“We need women at all levels, including the top, to change the dynamic, reshape the conversation, to make sure women’s voices are heard and heeded, not overlooked and ignored.”
– Sheryl Sandberg, COO Facebook, Meta Platforms (2008-2022)
Women in c-suite roles have witnessed remarkable growth in the past couple of years. The first-ever female CEO of a Fortune 500 company was hired in 1972. Katharine Graham took over The Washington Post, a Fortune 500 firm, as the first-ever female CEO in 1972. According to Moneyzine, merely seven women were at the helm of Fortune 500 companies two decades ago, but today, the number of top female bosses has gone up to fifty-three. They run about 10.4% of Fortune 500 companies. Women as CEOs are no longer an oddity as the corporate boards and conglomerates embrace gender and racial diversity. Boards are pushing women leaders within the company for the top jobs. Their ability to excel as leaders and the talent to manage unforeseen situations with effective contingency plans are some of the vital aspects owing to which women as CEOs are getting the nod.
The Most Powerful and Trailblazing Women C-suite
The number of women in the highest ranking corporate role might seem lesser than that of male CEOs, but the number is significantly increasing. Let us take a look at the Top 10 female CEOs listed on Fortune’s Global 500 list. A few of these avant-garde female CEOs are also part of the Forbes’ World’s Most Powerful Women list.
1. Karen Lynch (CEO – CVS Health)
Karen Lynch, an American businesswoman, assumed the CEO role for the world’s leading healthcare provider, CVS, in February 2021. In her illustrious career in CVS Health, she had adorned the role of executive vice president and its corporation insurance arm, Atena’s president. With an enormous experience in healthcare, she occupies the 8th position in the Forbes World’s Most Powerful Women.
2 . T. Barra (CEO – General Motors)
Mary Barra took over the reins of General Motors in January 2014. Under her leadership, the automobile giant is transitioning into electric vehicles and self-driving car manufacturing, embracing workplace gender balance and pay equity with great zeal. Ranking 4th in the Forbes list of most powerful women, Mary Barra is the first-ever female CEO to head a leading American automobile manufacturing company.
3. Gail Boudreaux (CEO – Elevance Health)
Gail Koziara Boudreaux, an American businesswoman, became the CEO of health insurance provider Elevance 2017. She has esteemed positions across various prestigious healthcare firms, including Blue Cross Blue Shield and United health care, and is ranked by Forbes as the 16th most powerful woman in the world.
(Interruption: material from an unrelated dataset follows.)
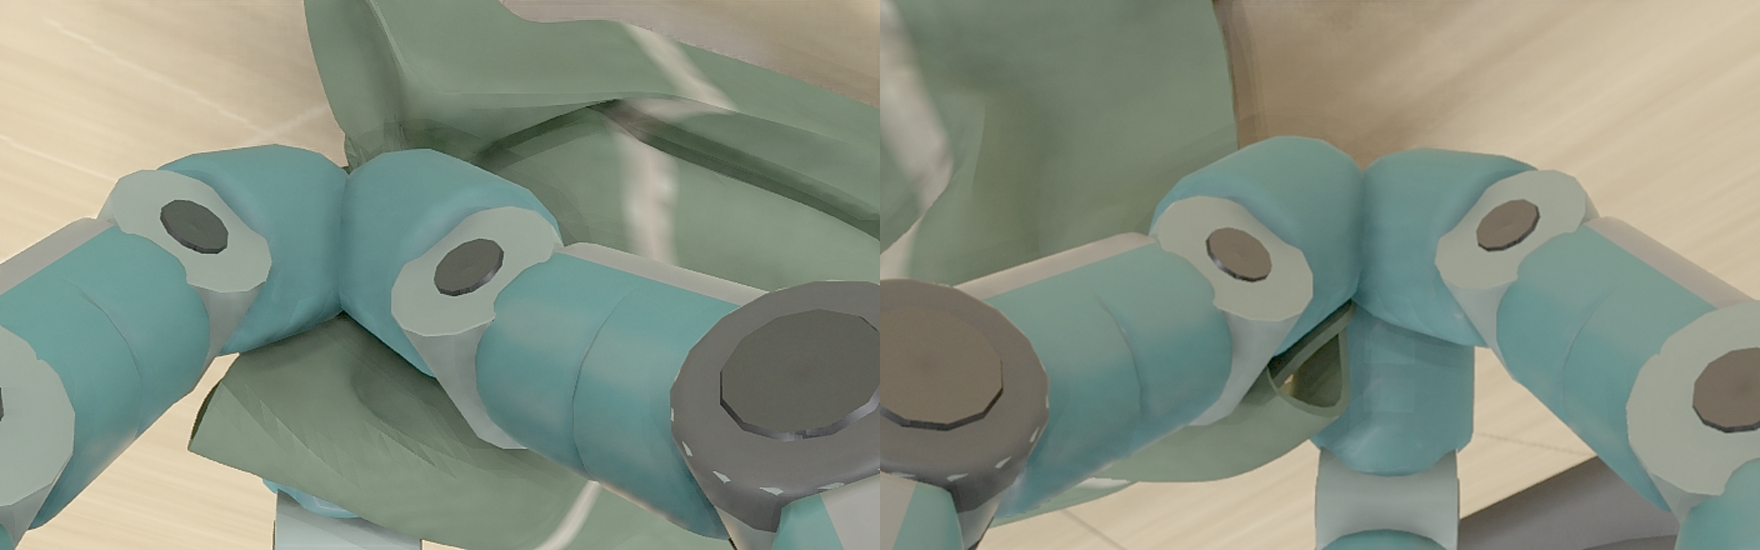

4. Rosalind Brewer (CEO – Walgreens Boots Alliance)
Rosalind Brewer, an American businesswoman, was appointed CEO of Walgreens Boots Alliance in 20121. She had previously served as the CEO of Sam’s Club group. In her tenure as the president and COO of Starbucks, she successfully implemented racial bias training for employees. Ranked as 13 in Forbes’ World’s Most Powerful Women, Rosalind Brewer also has the honor of occupying Amazon’s board.
5. Jane Fraser (CEO – Citigroup)
Jane Frazer is Citogroup’s first–ever female CEO and the first woman to helm a Wall Street bank. Ranked by Forbes as the 10th most powerful woman in the world, she has led Citigroup’s crucial acquisitions and mergers during the financial crisis.
6. Carol Tome (CEO – United Parcel Service)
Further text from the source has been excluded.